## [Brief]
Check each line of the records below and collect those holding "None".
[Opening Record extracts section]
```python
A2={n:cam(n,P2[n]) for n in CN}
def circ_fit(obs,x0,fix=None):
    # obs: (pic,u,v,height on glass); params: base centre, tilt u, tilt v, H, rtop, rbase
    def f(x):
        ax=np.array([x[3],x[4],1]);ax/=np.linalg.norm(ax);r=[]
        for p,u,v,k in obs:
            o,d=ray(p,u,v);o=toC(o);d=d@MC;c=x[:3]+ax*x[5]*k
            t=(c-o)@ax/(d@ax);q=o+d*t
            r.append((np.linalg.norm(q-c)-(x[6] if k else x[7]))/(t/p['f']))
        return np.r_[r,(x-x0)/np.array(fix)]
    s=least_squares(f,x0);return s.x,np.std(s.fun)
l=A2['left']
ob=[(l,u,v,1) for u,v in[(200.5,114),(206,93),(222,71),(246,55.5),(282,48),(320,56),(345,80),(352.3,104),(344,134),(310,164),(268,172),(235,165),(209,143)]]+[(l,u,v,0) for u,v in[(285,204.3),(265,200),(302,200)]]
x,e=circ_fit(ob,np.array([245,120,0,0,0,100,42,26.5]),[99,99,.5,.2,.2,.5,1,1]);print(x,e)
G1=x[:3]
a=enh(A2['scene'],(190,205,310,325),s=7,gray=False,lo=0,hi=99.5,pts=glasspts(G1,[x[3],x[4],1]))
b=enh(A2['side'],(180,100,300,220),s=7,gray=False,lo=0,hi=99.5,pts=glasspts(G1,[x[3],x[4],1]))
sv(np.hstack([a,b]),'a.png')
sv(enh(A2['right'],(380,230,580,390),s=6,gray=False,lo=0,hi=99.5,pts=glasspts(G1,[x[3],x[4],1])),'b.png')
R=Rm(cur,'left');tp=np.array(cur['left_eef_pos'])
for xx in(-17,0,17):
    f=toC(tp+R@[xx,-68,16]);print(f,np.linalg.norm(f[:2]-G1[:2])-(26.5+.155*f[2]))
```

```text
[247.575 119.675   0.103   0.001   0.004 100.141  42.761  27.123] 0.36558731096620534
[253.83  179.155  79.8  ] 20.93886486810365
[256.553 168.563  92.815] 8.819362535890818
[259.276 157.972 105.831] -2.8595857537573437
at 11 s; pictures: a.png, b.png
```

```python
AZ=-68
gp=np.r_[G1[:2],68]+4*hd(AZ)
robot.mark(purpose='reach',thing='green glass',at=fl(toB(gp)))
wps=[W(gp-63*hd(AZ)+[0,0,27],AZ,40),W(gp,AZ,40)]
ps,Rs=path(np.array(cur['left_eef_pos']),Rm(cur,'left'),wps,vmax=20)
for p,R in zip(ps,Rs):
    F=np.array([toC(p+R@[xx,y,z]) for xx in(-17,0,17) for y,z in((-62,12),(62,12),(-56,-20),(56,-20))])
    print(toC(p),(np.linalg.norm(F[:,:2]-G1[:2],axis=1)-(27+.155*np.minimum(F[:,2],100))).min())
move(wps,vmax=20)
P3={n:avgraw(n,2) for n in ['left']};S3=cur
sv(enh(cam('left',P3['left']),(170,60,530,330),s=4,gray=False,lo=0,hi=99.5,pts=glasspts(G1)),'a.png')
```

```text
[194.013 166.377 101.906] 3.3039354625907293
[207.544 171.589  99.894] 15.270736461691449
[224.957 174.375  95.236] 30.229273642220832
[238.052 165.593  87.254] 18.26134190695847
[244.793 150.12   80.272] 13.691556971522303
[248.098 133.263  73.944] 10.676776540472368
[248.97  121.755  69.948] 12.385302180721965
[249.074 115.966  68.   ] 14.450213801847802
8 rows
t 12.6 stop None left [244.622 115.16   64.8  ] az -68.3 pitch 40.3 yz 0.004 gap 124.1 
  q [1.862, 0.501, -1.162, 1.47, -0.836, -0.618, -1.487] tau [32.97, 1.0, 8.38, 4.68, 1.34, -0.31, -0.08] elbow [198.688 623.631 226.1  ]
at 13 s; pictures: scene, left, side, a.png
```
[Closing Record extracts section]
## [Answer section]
def circ_fit(obs,x0,fix=None):
t 12.6 stop None left [244.622 115.16   64.8  ] az -68.3 pitch 40.3 yz 0.004 gap 124.1 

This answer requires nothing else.